Corruption and change in India


Haven’t heard of Anna Hazare? You will do – or at least you will see the consequences of the changes that Mr Hazare is part of.

Mr Hazare is a 74 year old anti-corruption activist in India. An article from the Age is here – but it represents a stream of change in India that has been building for (at least) this year.

Corruption and bribery have been endemic to India. But over the course of the past year, there has been a growing ‘campaign’ to reduce corruption. This campaign is the result of economic growth and the media. Growth has led to a middle class who are sick of having to pay ‘twice’ – once officially and once through bribes – for basic services, particularly those from the government. The news media has latched onto stories of corruption because they sell to this middle class. India is one of the few places around the world where newspaper circulation is growing.

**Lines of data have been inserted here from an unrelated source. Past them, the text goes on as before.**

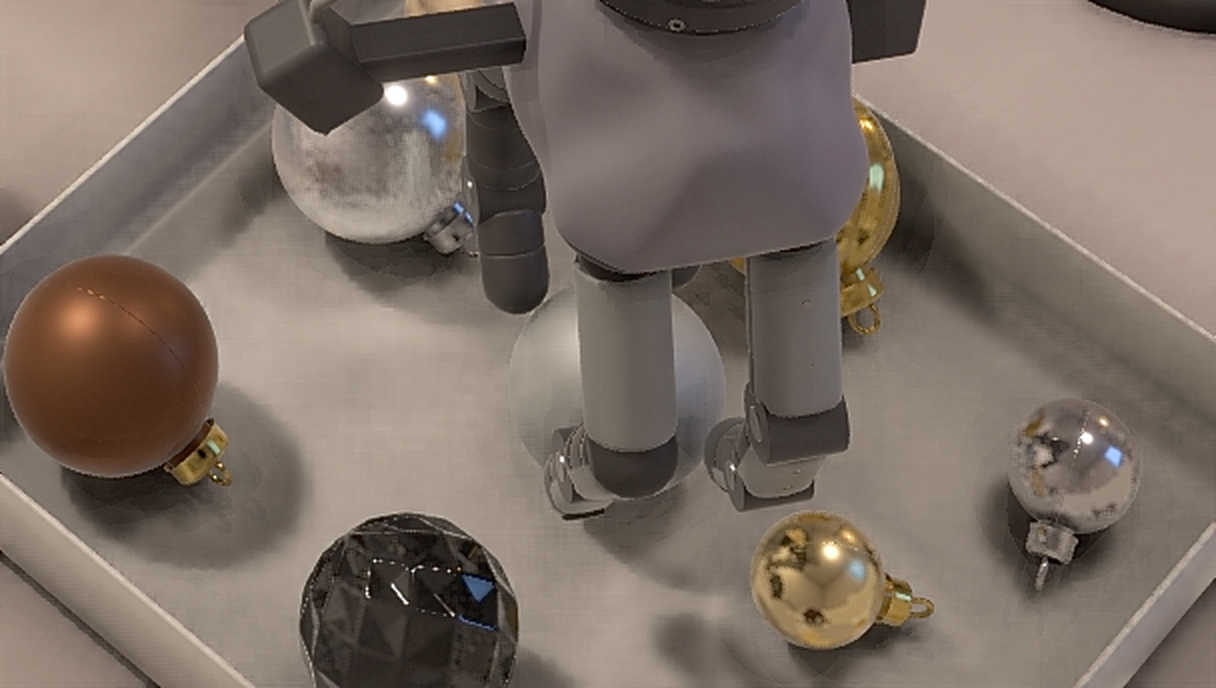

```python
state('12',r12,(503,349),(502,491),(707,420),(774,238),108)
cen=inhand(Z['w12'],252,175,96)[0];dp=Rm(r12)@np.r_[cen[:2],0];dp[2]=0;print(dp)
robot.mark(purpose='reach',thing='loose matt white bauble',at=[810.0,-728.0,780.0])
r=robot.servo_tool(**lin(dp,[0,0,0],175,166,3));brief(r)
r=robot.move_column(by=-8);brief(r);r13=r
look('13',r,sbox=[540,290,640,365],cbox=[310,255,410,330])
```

Corruption scandals have already claimed high profile political scalps, particularly over the auction of mobile phone spectrum. But what we are seeing in India is broader than specific scandals. I suspect that it is a change in ‘expectations’ that will be a step in India’s development.

Western countries might like the pretence of purity, but a bit of history (e.g. U.S politics around the end of the 1800s and early 1900s) suggests that India’s current anti-corruption movement reflects a stage of development in democratic countries. If successful, it will lead to more efficient government and governance. It will also make average Indian’s better off as they face less risk of ‘hold-up’ when seeking a range of basic services. It should also make business easier – or at least more transparent.

So Mr Hazare is symptomatic of India’s growth and development – which for both the 1 billion people in India and the rest of the world, is a good thing.

3 Responses to "Corruption and change in India"
  1. Actually, India’s corruption is based on its socialist, hypocritical policies, and what Anna Hazare is doing does not address even remotely the causes of corruption. I’ve explained extensively in my book, Breaking Free of Nehru, but also on my blog, e.g.

    I’m afraid this is not a “stage”. It is a symptom of continued shallow thinking by the leaders of India. No relief is in sight, since it appears that the systemic changes to overthrow corruption are difficult for the common man to understand.  But do see this: 

  2. Yes, Anna Hazare is taking on the corrupt congress party ? But who will take on the corrupt labor government.

    We need Anna Hazare(s) in Australia to fix up the corruption in the ALP.

  3. Anna Hazare is just a personification of what is going on the in the minds of the middle class of India. People have been frustrated with the status quo for a while and indian politics is still trying empire age feudal tactics to play the common man. Unfortunately it is not working for them now, because the movement against corruption is not organized by a political party but it is a grass root movement stemming from the frustration of nowhere to go. 

    It is yet to be seen if political parties will pick up on the signals and transform them to align themselves with the ‘majority’ .After all that is what democracy is all about.. trying to do what majority wants (and by majority, I don’t mean just people.. I mean people who vote!)